Before loading a model, Lumi AI runs `llama-server --help` as a smoke test. Failed launches and exits are decoded into plugin-local diagnostics, including Windows NTSTATUS values such as `0xC0000005 / STATUS_ACCESS_VIOLATION`. The admin page provides remediation steps, raw stdout/stderr tails, model verification, and a redacted diagnostics bundle.

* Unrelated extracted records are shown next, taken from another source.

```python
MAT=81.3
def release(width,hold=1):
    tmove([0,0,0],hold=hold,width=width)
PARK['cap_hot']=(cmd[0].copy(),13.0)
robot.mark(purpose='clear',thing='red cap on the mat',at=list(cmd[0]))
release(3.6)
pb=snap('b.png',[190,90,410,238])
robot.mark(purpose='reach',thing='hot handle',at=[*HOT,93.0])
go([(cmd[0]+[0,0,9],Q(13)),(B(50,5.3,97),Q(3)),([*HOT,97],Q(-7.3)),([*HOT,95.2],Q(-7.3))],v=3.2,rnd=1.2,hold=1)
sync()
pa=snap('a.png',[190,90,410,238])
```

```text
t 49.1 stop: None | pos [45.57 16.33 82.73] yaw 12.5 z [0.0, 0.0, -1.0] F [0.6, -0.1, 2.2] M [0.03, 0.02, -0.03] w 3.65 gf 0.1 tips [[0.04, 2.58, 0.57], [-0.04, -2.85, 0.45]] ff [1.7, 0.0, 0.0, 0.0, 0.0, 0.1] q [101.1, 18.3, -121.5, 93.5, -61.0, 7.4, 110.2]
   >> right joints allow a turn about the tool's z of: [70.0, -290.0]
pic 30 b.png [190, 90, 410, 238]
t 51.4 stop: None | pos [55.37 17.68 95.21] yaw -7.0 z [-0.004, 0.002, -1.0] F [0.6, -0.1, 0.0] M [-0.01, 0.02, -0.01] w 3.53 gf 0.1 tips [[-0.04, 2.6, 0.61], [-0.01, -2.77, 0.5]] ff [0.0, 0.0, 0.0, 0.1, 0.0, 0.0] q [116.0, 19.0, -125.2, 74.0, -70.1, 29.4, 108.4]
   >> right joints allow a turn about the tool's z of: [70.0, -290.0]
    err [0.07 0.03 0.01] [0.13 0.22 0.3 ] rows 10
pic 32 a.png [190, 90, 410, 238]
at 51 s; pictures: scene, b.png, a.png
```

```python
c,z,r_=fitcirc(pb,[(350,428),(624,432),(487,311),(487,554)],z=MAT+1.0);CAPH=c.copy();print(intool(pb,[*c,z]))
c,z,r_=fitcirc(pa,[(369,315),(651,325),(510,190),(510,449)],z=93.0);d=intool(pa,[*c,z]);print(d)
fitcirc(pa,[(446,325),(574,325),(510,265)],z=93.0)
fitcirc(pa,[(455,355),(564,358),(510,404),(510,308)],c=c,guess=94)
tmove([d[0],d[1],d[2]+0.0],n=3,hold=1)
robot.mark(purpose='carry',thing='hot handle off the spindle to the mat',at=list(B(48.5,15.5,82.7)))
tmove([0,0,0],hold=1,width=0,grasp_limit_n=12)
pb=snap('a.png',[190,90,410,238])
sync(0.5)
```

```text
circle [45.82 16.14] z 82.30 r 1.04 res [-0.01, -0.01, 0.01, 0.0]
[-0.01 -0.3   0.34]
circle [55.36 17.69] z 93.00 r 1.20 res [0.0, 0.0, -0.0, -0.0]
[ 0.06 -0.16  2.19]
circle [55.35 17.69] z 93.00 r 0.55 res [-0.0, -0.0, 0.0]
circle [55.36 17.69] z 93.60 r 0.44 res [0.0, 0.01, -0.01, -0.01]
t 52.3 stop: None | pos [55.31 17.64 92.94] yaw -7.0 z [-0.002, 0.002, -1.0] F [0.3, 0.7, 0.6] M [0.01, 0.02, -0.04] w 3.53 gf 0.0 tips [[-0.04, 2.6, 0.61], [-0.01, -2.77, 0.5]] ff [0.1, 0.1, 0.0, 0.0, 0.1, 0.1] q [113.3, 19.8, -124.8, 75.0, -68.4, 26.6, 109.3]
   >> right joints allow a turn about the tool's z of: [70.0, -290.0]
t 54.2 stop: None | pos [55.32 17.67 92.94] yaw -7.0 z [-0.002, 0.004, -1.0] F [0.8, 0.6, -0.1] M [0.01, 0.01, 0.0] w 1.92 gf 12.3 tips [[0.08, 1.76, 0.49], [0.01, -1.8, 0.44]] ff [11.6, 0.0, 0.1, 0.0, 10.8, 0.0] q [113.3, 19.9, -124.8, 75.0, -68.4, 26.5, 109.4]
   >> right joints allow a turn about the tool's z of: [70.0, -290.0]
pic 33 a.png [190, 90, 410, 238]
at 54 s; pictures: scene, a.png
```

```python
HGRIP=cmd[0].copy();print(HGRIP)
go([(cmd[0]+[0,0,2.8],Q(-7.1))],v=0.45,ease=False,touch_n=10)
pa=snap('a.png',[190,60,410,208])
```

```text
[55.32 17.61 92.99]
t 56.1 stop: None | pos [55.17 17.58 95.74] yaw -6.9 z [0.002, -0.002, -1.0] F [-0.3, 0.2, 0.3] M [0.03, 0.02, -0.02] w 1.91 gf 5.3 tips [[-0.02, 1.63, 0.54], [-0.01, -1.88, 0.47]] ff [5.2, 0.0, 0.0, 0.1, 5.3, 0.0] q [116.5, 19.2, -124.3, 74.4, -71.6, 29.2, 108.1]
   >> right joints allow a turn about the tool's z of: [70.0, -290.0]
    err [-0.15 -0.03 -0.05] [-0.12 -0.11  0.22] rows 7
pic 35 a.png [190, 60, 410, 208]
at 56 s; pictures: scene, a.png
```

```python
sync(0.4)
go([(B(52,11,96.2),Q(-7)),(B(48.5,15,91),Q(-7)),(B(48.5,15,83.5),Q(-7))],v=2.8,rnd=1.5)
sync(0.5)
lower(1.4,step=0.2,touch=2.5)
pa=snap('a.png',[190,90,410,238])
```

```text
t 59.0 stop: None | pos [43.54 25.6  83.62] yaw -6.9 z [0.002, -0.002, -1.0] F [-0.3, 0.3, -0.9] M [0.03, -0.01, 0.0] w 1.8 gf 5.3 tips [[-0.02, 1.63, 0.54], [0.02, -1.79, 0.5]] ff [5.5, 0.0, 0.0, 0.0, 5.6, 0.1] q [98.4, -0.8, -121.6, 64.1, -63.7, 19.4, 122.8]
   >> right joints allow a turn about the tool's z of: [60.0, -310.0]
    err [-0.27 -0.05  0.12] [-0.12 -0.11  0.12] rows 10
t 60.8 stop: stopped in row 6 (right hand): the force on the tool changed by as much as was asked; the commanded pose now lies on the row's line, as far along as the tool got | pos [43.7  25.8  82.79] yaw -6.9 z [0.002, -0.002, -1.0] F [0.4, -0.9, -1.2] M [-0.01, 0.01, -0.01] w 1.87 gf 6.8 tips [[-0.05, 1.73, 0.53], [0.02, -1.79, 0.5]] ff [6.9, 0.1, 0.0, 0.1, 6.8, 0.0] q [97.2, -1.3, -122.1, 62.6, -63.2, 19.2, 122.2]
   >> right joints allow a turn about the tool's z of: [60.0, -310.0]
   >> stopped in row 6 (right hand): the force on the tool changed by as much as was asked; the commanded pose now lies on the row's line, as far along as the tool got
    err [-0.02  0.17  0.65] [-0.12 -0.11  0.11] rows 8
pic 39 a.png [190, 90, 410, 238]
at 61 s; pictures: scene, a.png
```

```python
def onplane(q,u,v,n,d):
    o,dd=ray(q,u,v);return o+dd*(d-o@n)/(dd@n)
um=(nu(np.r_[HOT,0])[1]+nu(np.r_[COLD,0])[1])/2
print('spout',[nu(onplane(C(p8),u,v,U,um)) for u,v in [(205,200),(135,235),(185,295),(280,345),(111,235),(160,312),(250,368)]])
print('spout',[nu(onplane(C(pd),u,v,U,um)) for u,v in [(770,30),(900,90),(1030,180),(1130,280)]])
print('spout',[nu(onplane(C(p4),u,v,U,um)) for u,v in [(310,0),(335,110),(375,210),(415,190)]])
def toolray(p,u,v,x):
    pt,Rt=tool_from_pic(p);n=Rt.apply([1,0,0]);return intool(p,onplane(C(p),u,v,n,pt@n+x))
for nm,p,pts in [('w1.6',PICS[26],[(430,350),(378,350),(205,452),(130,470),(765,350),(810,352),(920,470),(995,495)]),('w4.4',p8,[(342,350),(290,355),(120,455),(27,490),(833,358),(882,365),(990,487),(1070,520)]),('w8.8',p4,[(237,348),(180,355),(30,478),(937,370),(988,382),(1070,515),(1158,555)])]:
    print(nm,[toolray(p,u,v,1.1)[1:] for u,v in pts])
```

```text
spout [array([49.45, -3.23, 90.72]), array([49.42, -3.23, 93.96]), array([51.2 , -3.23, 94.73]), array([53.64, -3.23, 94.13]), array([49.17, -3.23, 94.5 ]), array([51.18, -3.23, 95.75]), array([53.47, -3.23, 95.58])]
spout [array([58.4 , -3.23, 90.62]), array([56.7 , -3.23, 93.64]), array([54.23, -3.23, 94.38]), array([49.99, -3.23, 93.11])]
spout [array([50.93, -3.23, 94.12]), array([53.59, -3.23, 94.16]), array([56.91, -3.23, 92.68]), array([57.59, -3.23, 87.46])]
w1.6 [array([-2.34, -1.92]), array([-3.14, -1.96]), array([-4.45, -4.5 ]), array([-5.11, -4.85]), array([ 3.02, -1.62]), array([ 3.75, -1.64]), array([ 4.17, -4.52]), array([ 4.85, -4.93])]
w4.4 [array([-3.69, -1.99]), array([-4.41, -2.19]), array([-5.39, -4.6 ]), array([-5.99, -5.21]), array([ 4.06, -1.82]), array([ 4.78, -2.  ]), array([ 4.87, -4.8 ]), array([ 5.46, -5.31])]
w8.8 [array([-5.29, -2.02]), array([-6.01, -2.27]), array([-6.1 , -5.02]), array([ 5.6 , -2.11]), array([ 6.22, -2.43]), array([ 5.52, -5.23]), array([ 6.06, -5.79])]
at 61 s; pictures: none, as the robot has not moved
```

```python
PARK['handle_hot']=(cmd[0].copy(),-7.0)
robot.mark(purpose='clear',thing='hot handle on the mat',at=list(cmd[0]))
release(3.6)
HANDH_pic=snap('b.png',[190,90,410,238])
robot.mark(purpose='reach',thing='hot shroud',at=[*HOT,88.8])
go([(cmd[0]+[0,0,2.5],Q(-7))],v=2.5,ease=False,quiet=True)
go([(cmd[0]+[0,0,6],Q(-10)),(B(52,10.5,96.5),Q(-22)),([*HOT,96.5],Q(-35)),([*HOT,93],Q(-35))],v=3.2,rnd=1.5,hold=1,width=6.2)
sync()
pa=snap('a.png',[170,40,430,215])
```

The test console no longer exposes a user-editable scope label. Clearly unrelated requests are rejected deterministically, while ambiguous requests are passed to the scoped Lumi system prompt instead of being rejected by a fixed keyword list.
## Plugin API
Other Lumi plugins can use:
```js
const ai = global.lumiFrameworks?.ai;
const health = await ai.health();
const result = await ai.generate({
message: "Summarize this Lumi event.",
user: requestingUser,
sessionId: requestSessionId,
scope: "my_plugin"
});
```
Available functions:
- `generate`
- `classify`
- `summarize`
- `route_tool`
- `health`
- `capabilities`
- `metrics_summary`
- `registerContext`
- `unregisterContext`
- `registerTool`
AI tools must provide an owning plugin, a synchronous permission check, a fixed argument schema, and an established workflow handler. Model output cannot execute SQL, shell commands, file operations, or arbitrary URLs.
## Tool registration
```js
ai.registerTool({
tool_id: "example.action",
display_name: "Example action",
description: "Runs an existing plugin workflow.",
owning_plugin: "example",
required_role: "user",
required_permission: "example.action.self",
permission_check: ({ user, arguments: args }) => canRunWorkflow(user, args),
schema: { target: "string", amount: "integer" },
confirmation_required: true,
risk_level: "sensitive",
audit_category: "example",
workflow_handler: ({ arguments: args, user, initiated_via_ai, ai_request_id }) =>
existingWorkflow({ ...args, actor: user, initiated_via_ai, ai_request_id })
});
```
## Verification
Run:
```powershell
node plugins/lumi_ai/tests/verify.js
```
The verification covers path confinement, traversal rejection, assistant role access, tool schema and permission checks, user/session confirmation ownership, expiry, action attribution, audit recording, queue limits, refusal behavior, and runtime resume persistence.